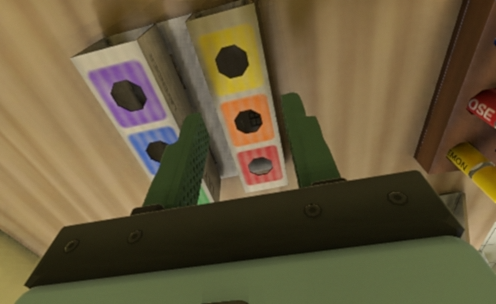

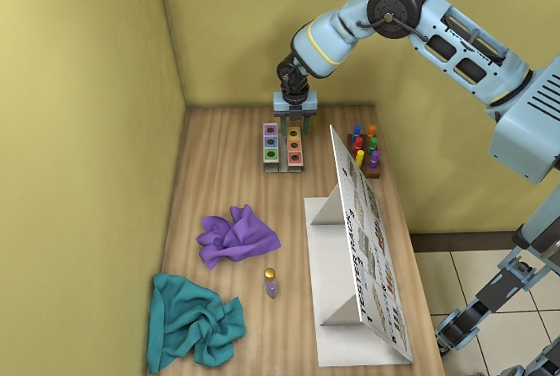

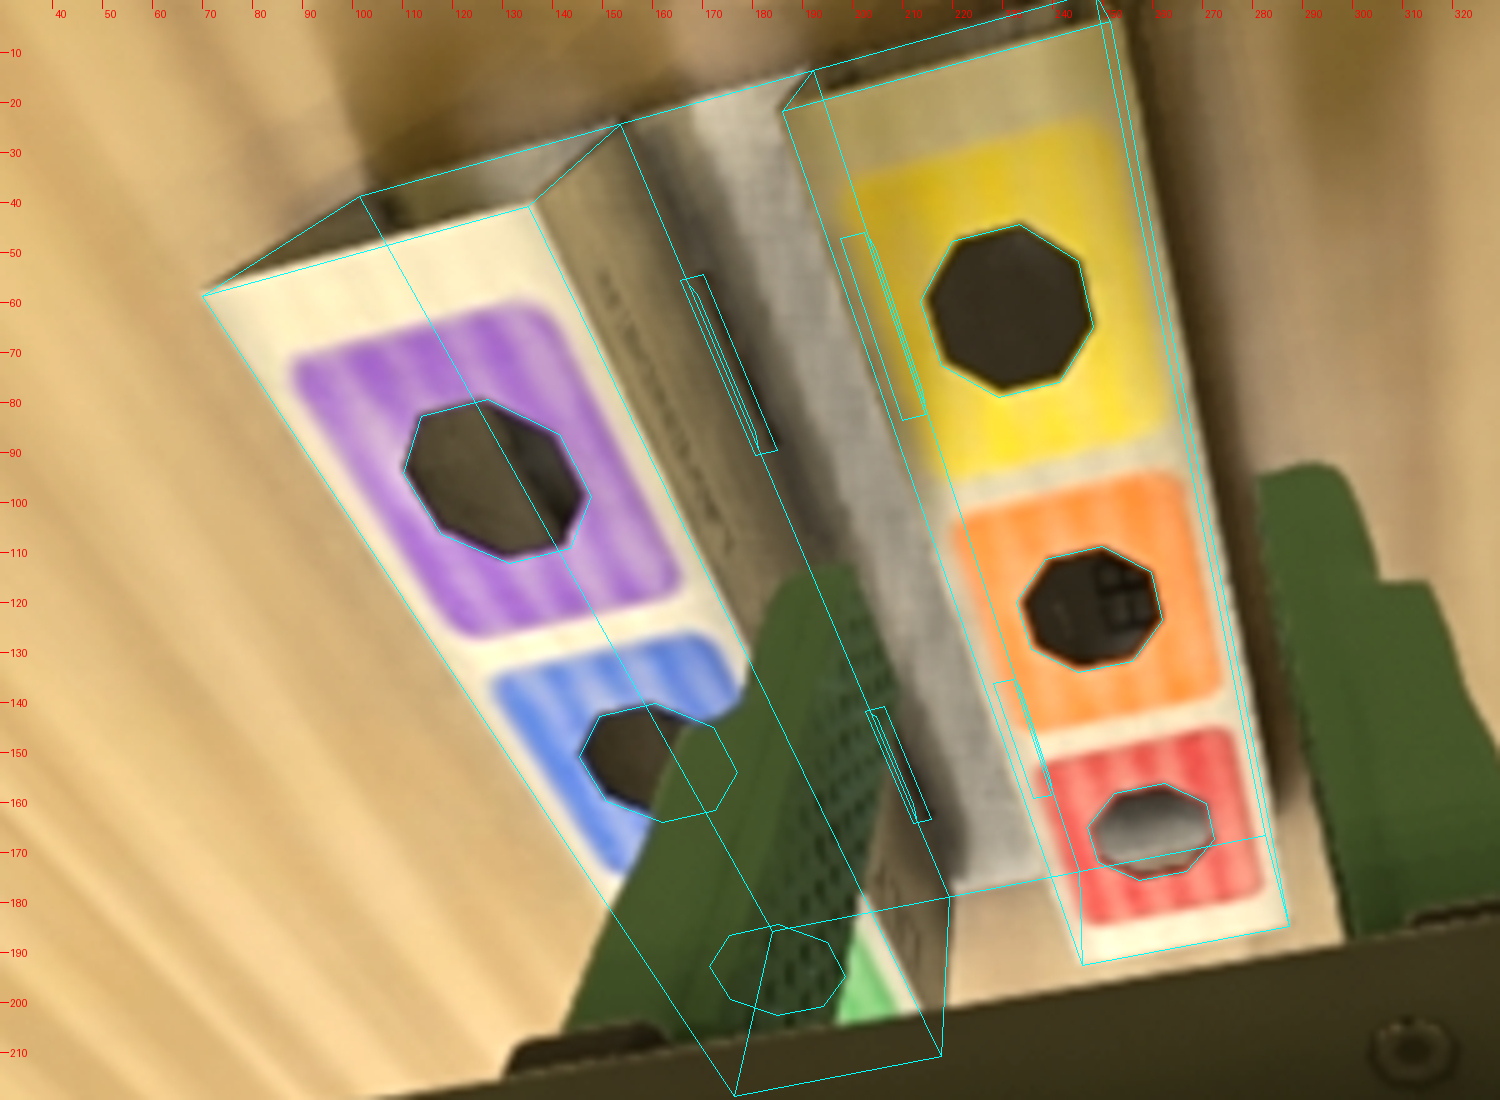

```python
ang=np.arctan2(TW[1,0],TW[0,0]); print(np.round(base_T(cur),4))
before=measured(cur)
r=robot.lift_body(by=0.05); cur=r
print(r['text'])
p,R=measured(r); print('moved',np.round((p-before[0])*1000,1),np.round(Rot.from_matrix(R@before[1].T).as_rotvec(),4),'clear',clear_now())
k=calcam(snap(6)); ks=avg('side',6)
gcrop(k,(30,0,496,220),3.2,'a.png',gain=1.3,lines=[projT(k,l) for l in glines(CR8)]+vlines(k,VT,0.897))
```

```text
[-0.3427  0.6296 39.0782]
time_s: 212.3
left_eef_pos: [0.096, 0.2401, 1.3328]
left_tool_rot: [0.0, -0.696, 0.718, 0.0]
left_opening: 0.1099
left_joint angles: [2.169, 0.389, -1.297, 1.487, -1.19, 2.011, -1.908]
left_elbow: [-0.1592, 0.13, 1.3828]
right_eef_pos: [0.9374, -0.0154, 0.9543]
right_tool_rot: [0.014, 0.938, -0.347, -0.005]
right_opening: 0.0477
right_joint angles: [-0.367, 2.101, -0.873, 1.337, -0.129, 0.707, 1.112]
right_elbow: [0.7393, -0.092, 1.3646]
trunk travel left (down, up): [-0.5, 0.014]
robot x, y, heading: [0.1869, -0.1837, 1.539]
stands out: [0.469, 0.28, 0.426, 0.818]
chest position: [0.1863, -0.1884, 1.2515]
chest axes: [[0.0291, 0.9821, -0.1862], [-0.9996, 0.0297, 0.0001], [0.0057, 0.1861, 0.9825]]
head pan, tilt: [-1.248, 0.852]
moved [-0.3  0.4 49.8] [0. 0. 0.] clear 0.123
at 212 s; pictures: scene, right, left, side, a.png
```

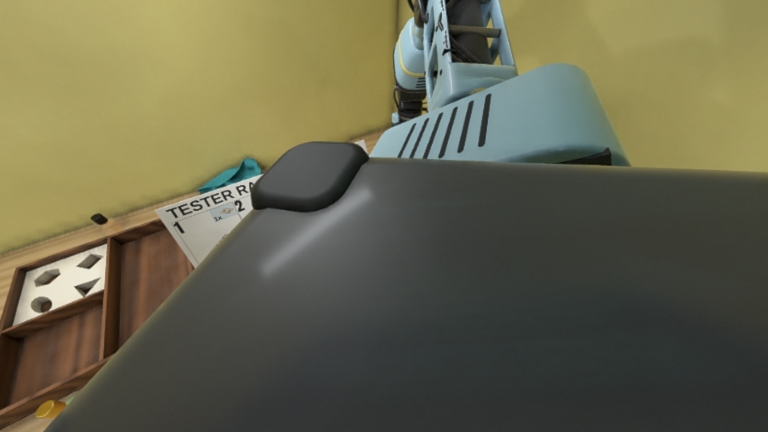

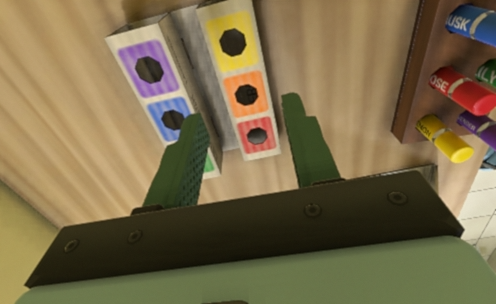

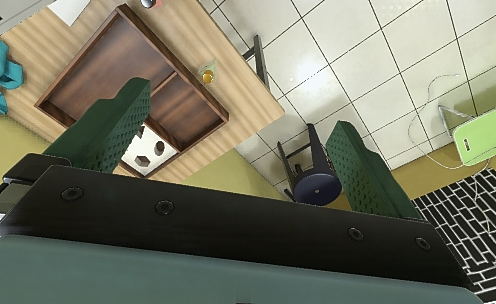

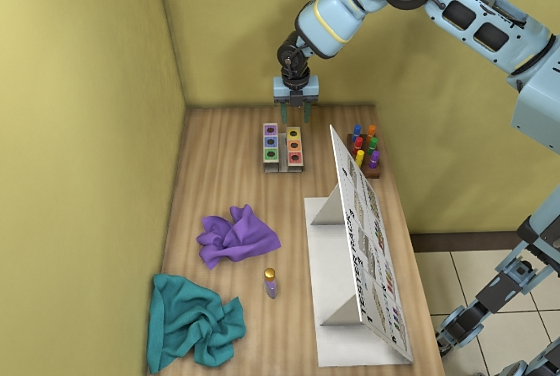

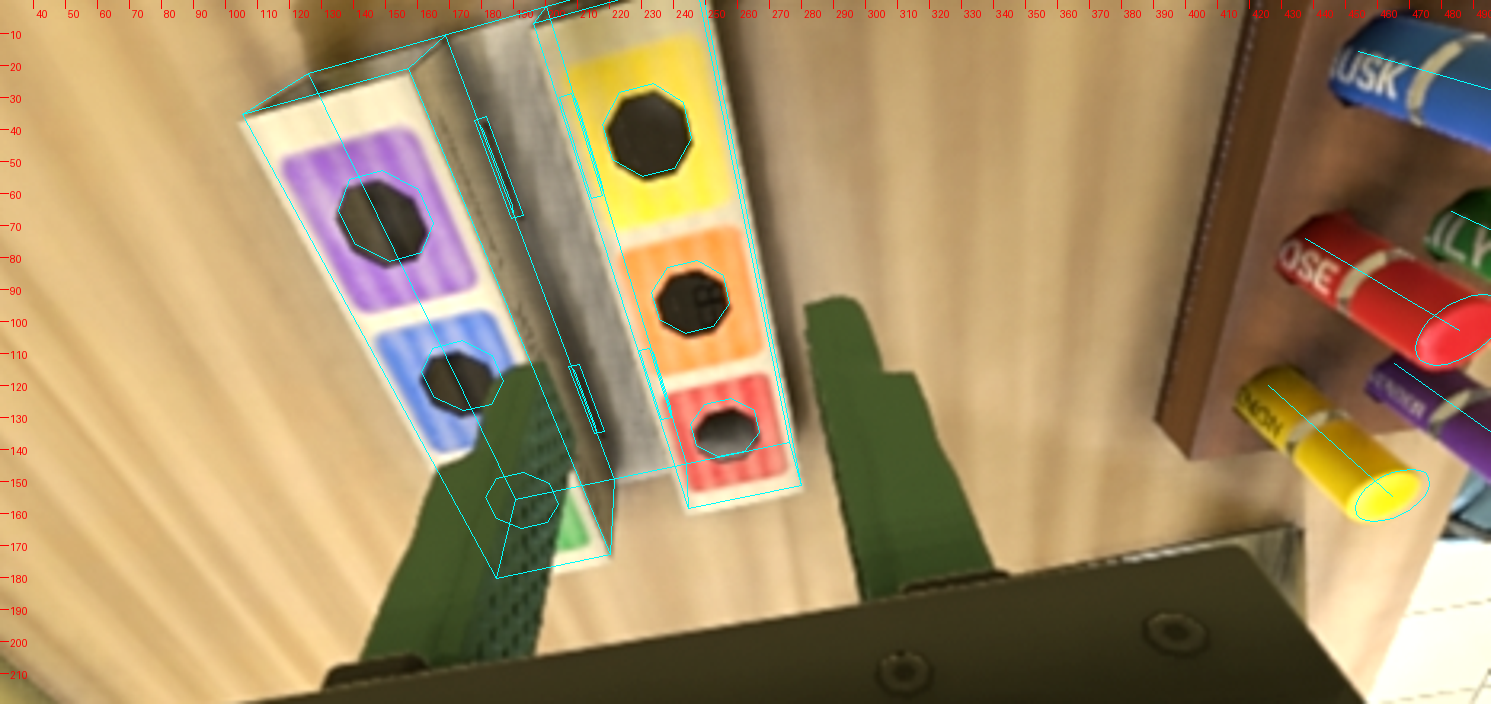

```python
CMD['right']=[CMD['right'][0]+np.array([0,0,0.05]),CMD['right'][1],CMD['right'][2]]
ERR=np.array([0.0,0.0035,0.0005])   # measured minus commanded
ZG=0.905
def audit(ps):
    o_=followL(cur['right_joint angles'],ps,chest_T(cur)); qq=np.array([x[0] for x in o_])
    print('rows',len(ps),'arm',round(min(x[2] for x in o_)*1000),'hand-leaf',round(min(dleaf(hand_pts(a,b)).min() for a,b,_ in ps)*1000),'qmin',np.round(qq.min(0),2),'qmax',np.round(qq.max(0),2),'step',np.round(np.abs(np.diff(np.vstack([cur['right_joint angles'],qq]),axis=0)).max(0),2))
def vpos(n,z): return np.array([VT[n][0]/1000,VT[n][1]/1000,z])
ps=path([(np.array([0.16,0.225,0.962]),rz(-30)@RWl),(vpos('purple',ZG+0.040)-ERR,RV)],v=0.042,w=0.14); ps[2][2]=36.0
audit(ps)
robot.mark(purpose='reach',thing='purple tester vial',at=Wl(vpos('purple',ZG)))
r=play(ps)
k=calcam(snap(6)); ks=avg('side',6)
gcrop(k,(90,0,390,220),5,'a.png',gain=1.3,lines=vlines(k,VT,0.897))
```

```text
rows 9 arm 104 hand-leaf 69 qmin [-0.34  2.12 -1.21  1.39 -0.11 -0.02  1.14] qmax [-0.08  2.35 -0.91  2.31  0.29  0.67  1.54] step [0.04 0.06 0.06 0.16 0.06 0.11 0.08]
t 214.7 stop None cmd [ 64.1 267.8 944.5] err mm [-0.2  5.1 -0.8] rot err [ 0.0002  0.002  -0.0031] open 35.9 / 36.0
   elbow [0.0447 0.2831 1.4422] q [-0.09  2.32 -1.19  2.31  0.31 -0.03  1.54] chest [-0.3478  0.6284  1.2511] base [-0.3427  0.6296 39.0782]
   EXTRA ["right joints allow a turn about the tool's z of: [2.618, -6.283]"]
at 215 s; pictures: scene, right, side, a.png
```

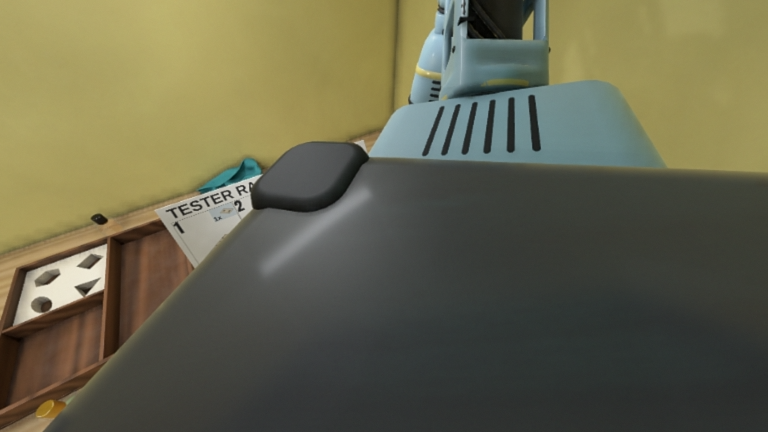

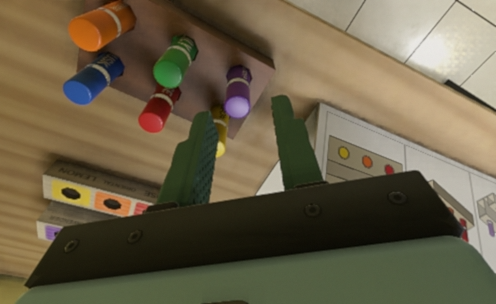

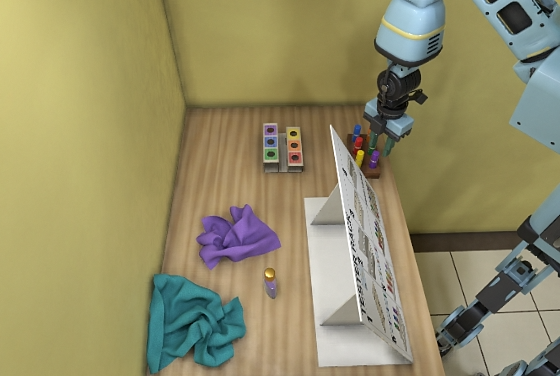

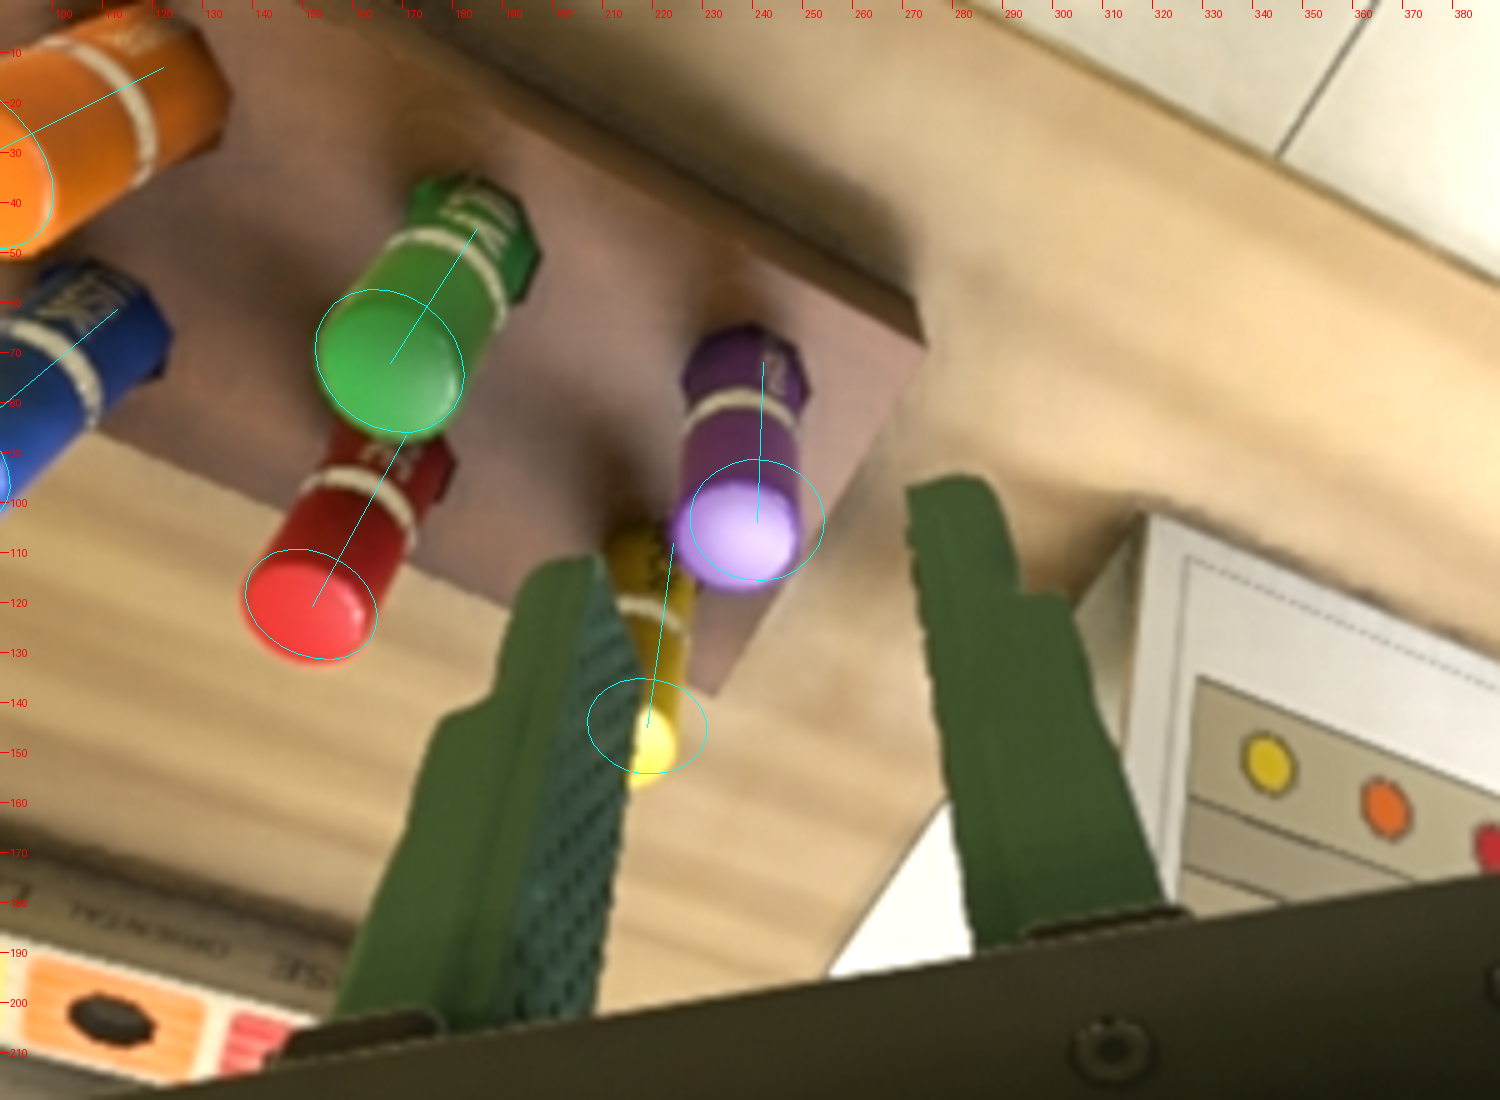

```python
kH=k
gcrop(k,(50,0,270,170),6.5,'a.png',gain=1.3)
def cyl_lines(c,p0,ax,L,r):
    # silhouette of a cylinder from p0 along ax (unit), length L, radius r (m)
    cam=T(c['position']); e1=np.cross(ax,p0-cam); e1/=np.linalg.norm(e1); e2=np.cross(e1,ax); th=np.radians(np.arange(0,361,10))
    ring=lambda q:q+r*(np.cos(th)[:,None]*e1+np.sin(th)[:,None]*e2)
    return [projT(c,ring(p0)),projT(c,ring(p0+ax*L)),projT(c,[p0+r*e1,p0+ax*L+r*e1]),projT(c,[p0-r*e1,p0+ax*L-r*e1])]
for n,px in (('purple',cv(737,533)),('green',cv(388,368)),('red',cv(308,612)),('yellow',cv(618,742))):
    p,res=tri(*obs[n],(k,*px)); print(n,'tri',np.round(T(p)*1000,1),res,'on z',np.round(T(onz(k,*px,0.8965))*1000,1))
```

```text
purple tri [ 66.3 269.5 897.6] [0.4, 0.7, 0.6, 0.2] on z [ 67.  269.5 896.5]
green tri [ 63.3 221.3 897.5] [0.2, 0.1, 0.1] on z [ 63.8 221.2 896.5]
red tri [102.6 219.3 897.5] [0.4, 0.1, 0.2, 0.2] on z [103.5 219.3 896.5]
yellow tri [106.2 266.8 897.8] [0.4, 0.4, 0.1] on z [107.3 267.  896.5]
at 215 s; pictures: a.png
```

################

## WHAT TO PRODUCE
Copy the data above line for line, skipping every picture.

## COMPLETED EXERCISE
```python
ang=np.arctan2(TW[1,0],TW[0,0]); print(np.round(base_T(cur),4))
before=measured(cur)
r=robot.lift_body(by=0.05); cur=r
print(r['text'])
p,R=measured(r); print('moved',np.round((p-before[0])*1000,1),np.round(Rot.from_matrix(R@before[1].T).as_rotvec(),4),'clear',clear_now())
k=calcam(snap(6)); ks=avg('side',6)
gcrop(k,(30,0,496,220),3.2,'a.png',gain=1.3,lines=[projT(k,l) for l in glines(CR8)]+vlines(k,VT,0.897))
```

```text
[-0.3427  0.6296 39.0782]
time_s: 212.3
left_eef_pos: [0.096, 0.2401, 1.3328]
left_tool_rot: [0.0, -0.696, 0.718, 0.0]
left_opening: 0.1099
left_joint angles: [2.169, 0.389, -1.297, 1.487, -1.19, 2.011, -1.908]
left_elbow: [-0.1592, 0.13, 1.3828]
right_eef_pos: [0.9374, -0.0154, 0.9543]
right_tool_rot: [0.014, 0.938, -0.347, -0.005]
right_opening: 0.0477
right_joint angles: [-0.367, 2.101, -0.873, 1.337, -0.129, 0.707, 1.112]
right_elbow: [0.7393, -0.092, 1.3646]
trunk travel left (down, up): [-0.5, 0.014]
robot x, y, heading: [0.1869, -0.1837, 1.539]
stands out: [0.469, 0.28, 0.426, 0.818]
chest position: [0.1863, -0.1884, 1.2515]
chest axes: [[0.0291, 0.9821, -0.1862], [-0.9996, 0.0297, 0.0001], [0.0057, 0.1861, 0.9825]]
head pan, tilt: [-1.248, 0.852]
moved [-0.3  0.4 49.8] [0. 0. 0.] clear 0.123
at 212 s; pictures: scene, right, left, side, a.png
```






```python
CMD['right']=[CMD['right'][0]+np.array([0,0,0.05]),CMD['right'][1],CMD['right'][2]]
ERR=np.array([0.0,0.0035,0.0005])   # measured minus commanded
ZG=0.905
def audit(ps):
    o_=followL(cur['right_joint angles'],ps,chest_T(cur)); qq=np.array([x[0] for x in o_])
    print('rows',len(ps),'arm',round(min(x[2] for x in o_)*1000),'hand-leaf',round(min(dleaf(hand_pts(a,b)).min() for a,b,_ in ps)*1000),'qmin',np.round(qq.min(0),2),'qmax',np.round(qq.max(0),2),'step',np.round(np.abs(np.diff(np.vstack([cur['right_joint angles'],qq]),axis=0)).max(0),2))
def vpos(n,z): return np.array([VT[n][0]/1000,VT[n][1]/1000,z])
ps=path([(np.array([0.16,0.225,0.962]),rz(-30)@RWl),(vpos('purple',ZG+0.040)-ERR,RV)],v=0.042,w=0.14); ps[2][2]=36.0
audit(ps)
robot.mark(purpose='reach',thing='purple tester vial',at=Wl(vpos('purple',ZG)))
r=play(ps)
k=calcam(snap(6)); ks=avg('side',6)
gcrop(k,(90,0,390,220),5,'a.png',gain=1.3,lines=vlines(k,VT,0.897))
```

```text
rows 9 arm 104 hand-leaf 69 qmin [-0.34  2.12 -1.21  1.39 -0.11 -0.02  1.14] qmax [-0.08  2.35 -0.91  2.31  0.29  0.67  1.54] step [0.04 0.06 0.06 0.16 0.06 0.11 0.08]
t 214.7 stop None cmd [ 64.1 267.8 944.5] err mm [-0.2  5.1 -0.8] rot err [ 0.0002  0.002  -0.0031] open 35.9 / 36.0
   elbow [0.0447 0.2831 1.4422] q [-0.09  2.32 -1.19  2.31  0.31 -0.03  1.54] chest [-0.3478  0.6284  1.2511] base [-0.3427  0.6296 39.0782]
   EXTRA ["right joints allow a turn about the tool's z of: [2.618, -6.283]"]
at 215 s; pictures: scene, right, side, a.png
```





```python
kH=k
gcrop(k,(50,0,270,170),6.5,'a.png',gain=1.3)
def cyl_lines(c,p0,ax,L,r):
    # silhouette of a cylinder from p0 along ax (unit), length L, radius r (m)
    cam=T(c['position']); e1=np.cross(ax,p0-cam); e1/=np.linalg.norm(e1); e2=np.cross(e1,ax); th=np.radians(np.arange(0,361,10))
    ring=lambda q:q+r*(np.cos(th)[:,None]*e1+np.sin(th)[:,None]*e2)
    return [projT(c,ring(p0)),projT(c,ring(p0+ax*L)),projT(c,[p0+r*e1,p0+ax*L+r*e1]),projT(c,[p0-r*e1,p0+ax*L-r*e1])]
for n,px in (('purple',cv(737,533)),('green',cv(388,368)),('red',cv(308,612)),('yellow',cv(618,742))):
    p,res=tri(*obs[n],(k,*px)); print(n,'tri',np.round(T(p)*1000,1),res,'on z',np.round(T(onz(k,*px,0.8965))*1000,1))
```

```text
purple tri [ 66.3 269.5 897.6] [0.4, 0.7, 0.6, 0.2] on z [ 67.  269.5 896.5]
green tri [ 63.3 221.3 897.5] [0.2, 0.1, 0.1] on z [ 63.8 221.2 896.5]
red tri [102.6 219.3 897.5] [0.4, 0.1, 0.2, 0.2] on z [103.5 219.3 896.5]
yellow tri [106.2 266.8 897.8] [0.4, 0.4, 0.1] on z [107.3 267.  896.5]
at 215 s; pictures: a.png
```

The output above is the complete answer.